Perhaps in a regular scenario, the President could have simply issued a revised executive order. But, for reasons unknown, that was not done. As a result, conflicting signals within the White House resulted in the frustration of the President’s signature policy.
If the President tweets in the Oval Office, and no cares to follow it, does it make a difference? Far from a philosophical thought experiment, such is the dilemma of the solitary executive. There is nothing special about the form of an executive order. Whether the President issues a directive orally, in writing, or even on social media, the effect is the same: subordinates must comply. Sean Spicer, the former White House press secretary, explained: “The president is the president of the United States, so they’re considered official statements by the president of the United States.”

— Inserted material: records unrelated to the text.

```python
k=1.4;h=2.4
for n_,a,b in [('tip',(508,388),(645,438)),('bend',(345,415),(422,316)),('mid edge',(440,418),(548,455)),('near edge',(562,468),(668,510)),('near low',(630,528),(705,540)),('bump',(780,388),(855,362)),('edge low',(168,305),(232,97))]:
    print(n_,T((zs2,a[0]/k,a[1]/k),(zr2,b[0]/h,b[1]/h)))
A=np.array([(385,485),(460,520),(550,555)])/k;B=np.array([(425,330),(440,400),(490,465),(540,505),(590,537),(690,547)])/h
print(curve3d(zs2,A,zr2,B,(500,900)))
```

In the Trump presidency, however, @realDonaldTrump’s ill-considered tweets rarely go into effect. As I noted in May, “the President’s tweets have very short shelf lives, and seldom translate to actual policy.” Increasingly, executive branch officers have distanced themselves publicly from the President’s statements. This separation has resulted in the unprecedented isolation of the commander-in-chief.
Perhaps the clearest illustration of this dynamic was the President’s tweets about a ban on transgender service members. Almost immediately afterwards, the President’s cabinet rejected the proposal. Defense Secretary James Mattis was “appalled,” and stated he would not enforce the directive. The head of the Coast Guard said he would not “break faith” with his transgender personnel. In any other presidency, such open disagreement would be unthinkable, but here, it passed without any disapprobation.
Last week Secretary Mattis walked back President Trump’s “fire and fury” remarks with respect to North Korea. “The rhetoric is up to the president,” the Pentagon chief explained. “This is my rhetoric.” It is remarkable that the Secretary of Defense felt compelled to label the President’s war footing mere “rhetoric,” which he disagrees with. But such is our polity today.
More recently, President Trump’s contemptible remarks concerning both “sides” of the Battle of Charlottesville occasioned widespread repudiation within his own government. The U.S. Joint Chiefs of Staff—the heads of the Navy, Marine Corps, Army and Air Force—each subtweeted their commander-in-chief.